A number of important points may be taken from Yukos Capital v Tomskneft:

• Rules on exorbitant jurisdiction, including the rules on its ouster, are suggested as applicable in enforcement of foreign awards cases. The natural conclusion following from the reasoning of Kelly J is that application for enforcement under the New York Convention should not “bypass” ordinary jurisdiction rules of the particular seized domestic court.

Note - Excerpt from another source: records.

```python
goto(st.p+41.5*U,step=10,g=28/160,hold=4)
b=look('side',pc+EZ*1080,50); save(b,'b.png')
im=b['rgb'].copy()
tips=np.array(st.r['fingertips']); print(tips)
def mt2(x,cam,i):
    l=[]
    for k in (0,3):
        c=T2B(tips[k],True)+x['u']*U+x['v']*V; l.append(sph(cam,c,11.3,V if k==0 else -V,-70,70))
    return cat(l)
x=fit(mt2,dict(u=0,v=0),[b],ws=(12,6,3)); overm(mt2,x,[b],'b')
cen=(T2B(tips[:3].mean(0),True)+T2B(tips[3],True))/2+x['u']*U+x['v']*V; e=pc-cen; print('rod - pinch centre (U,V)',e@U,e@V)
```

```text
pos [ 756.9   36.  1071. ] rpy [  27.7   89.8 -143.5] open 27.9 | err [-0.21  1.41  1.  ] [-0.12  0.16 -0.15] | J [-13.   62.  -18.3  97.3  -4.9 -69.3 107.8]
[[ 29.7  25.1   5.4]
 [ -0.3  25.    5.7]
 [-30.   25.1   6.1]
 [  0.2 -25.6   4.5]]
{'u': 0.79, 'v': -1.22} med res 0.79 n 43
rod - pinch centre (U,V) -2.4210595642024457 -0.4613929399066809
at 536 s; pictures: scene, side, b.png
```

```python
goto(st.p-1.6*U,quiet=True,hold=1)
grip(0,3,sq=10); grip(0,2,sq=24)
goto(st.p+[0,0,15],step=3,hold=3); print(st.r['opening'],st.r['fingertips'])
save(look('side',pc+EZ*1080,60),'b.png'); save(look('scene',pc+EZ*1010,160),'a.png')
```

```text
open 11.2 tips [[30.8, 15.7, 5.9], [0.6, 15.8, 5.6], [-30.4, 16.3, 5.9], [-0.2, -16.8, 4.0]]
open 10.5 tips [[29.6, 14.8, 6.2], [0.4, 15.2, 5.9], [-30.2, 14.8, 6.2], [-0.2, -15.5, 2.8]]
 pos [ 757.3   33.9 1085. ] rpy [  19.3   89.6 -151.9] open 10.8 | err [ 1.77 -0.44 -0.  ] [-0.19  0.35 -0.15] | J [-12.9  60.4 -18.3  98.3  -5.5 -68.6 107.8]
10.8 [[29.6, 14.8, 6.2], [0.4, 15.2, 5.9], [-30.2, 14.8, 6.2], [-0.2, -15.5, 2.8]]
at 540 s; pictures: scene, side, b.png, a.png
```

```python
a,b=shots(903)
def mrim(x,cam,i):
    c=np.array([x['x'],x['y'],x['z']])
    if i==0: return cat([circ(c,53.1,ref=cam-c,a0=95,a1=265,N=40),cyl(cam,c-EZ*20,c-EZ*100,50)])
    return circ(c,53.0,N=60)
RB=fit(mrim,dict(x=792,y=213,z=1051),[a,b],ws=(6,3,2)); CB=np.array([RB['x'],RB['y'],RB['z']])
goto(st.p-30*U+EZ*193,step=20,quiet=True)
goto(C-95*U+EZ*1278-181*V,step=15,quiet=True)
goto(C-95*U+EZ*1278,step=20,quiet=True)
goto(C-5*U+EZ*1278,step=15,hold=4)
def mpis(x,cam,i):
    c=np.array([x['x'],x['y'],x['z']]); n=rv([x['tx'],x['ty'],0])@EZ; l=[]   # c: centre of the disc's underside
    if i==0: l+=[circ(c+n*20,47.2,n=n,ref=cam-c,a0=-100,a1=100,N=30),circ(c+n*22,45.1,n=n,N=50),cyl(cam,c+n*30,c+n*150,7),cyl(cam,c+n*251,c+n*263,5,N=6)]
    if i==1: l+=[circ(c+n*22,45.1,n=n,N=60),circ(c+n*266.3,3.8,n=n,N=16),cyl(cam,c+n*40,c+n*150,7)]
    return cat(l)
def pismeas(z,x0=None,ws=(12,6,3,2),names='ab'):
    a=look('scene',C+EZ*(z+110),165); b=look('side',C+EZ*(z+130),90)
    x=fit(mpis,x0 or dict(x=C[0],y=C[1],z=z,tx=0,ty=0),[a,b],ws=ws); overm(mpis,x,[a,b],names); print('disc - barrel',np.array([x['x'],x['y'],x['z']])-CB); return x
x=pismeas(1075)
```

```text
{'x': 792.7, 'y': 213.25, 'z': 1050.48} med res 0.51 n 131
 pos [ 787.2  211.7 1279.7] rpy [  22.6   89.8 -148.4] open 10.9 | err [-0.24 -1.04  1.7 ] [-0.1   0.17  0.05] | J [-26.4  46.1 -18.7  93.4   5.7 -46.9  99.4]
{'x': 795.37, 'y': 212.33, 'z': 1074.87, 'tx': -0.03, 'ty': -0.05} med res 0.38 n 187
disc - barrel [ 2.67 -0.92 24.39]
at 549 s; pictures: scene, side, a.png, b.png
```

• The case demonstrates how the issue of exorbitant exercise of court jurisdiction may become intertwined with the (limits on) enforcement of the award. If the enforcement could be considered by Kelly J, this would have been on basis of exorbitant jurisdiction of the Irish courts. But the exorbitant exercise of jurisdiction would have meant to “drag” Tomskneft, seemingly an unrelated to Ireland company, into a procedure before the Irish courts. To hear the merits of the case would be in fact to honour, in a sense, the attempt to escape the jurisdictions where Tomskneft might hold assets but where the attempt to enforce might fail, too. In the absence of a requirement that the respondent should be somehow present in the jurisdiction, it seems still important to consider whether the requested enforcement pursues a practically achievable aim or it pursues an alternative of the ordinary and natural ways to obtain enforcement. The purpose lying at the heart of enforcement procedure is the award to be granted relief in a particular jurisdiction and to be subsequently executed. Where it is evident (or at least strongly arguable) that the execution in that jurisdiction would be pointless, the court should not reject the application immediately but consider what reasons for granting enforcement there might be in the particular case. If, as it happened in Yukos Capital v Tomskneft, the sole reason is to obtain enforcement order in a reputable jurisdiction, this would qualify as an exercise very close to forum shopping – in fact, a “shopping” of enforcement in a reputable jurisdiction. The actual purpose has not been execution in Ireland but making use of the Irish decision on enforcement to support enforcement in another jurisdiction – a jurisdiction where the “real” execution should take place.

It can be inferred from the reasoning of the Irish court that the foreign arbitral award should have a sufficient nexus to the forum State. In the light of this, although an application for enforcement may meet the criteria in both the New York Convention and the domestic law of the court, it should be rejected on grounds of lack of basis supporting exorbitant exercise of court powers.